The Chicago and Minneapolis police departments did not respond to inquiries.
“This data confirms that in places where law enforcement saw the most resistance from community leaders and calls for less policing, we saw more homicides,” Jason Johnson, president of the Law Enforcement Legal Defense Fund, said in a statement.
“Progressive prosecutors made it clear that making arrests for drug and weapons crimes that will go unprosecuted only exposes officers to the risk of disciplinary action, lawsuits, and criminal prosecution. So, to mitigate that risk, police took a more passive approach,” he added.
The fund says its mission is to support and defend law enforcement officers and the law enforcement profession while educating the public about risks and threats to officers.
After Floyd’s May 25, 2020, death, activists in a slew of cities pressured officials to cut police funding. Officials in Portland, Los Angeles, and New York City, among other urban areas, ultimately did so. All three saw major homicide increases last year, along with many other urban areas.
“There was a lot of cities where police were defunded or threatened to be defunded, or threatened to have their ability to carry out their duties be curtailed or cut back. And so, with the disengagement of police, either because they’ve been defunded or because they’ve disengaged because of the pressure on them, that allows an opportunity for violent crime to happen often,” Kenneth Gray, a senior lecturer at the University of New Haven’s Criminal Justice Department, said in a previous interview.
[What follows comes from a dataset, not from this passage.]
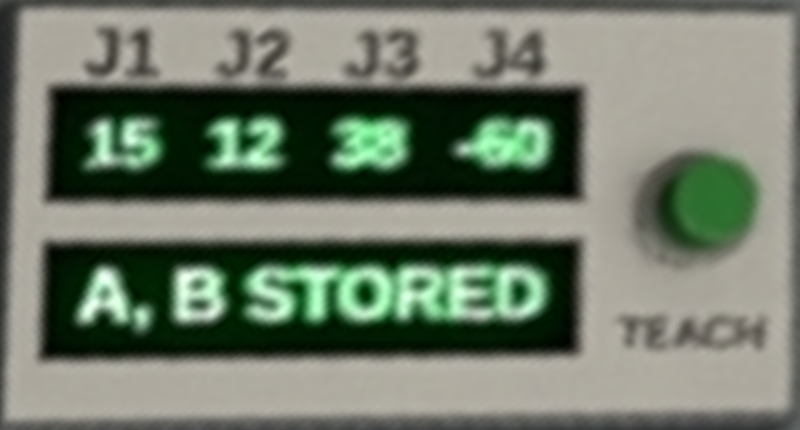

“So that’s why you see in some cities where violence has occurred in protest against the George Floyd death, you’ve seen an increase in the murder rate in those cities.”
Defunding “increases crime and increases the fear of crime,” Jim Fuda, law enforcement director of Crime Stoppers of Puget Sound, told The Epoch Times.
Tio Hardiman, CEO of Violence Interrupters, which seeks to prevent violence before it happens, offered a different view as he noted that Chicago spent $81 million on police overtime in 2020, but murders still rose.
“I’m not against the police but the reality is that police has not been trying to stop killings on the front end. Police have been trained to get involved once a person crosses the line and breaks the law,” he said. “And when it comes to violence prevention, we need highly trained individuals that know how to intercept whispers on the street level in order to stop the killing on the front end.”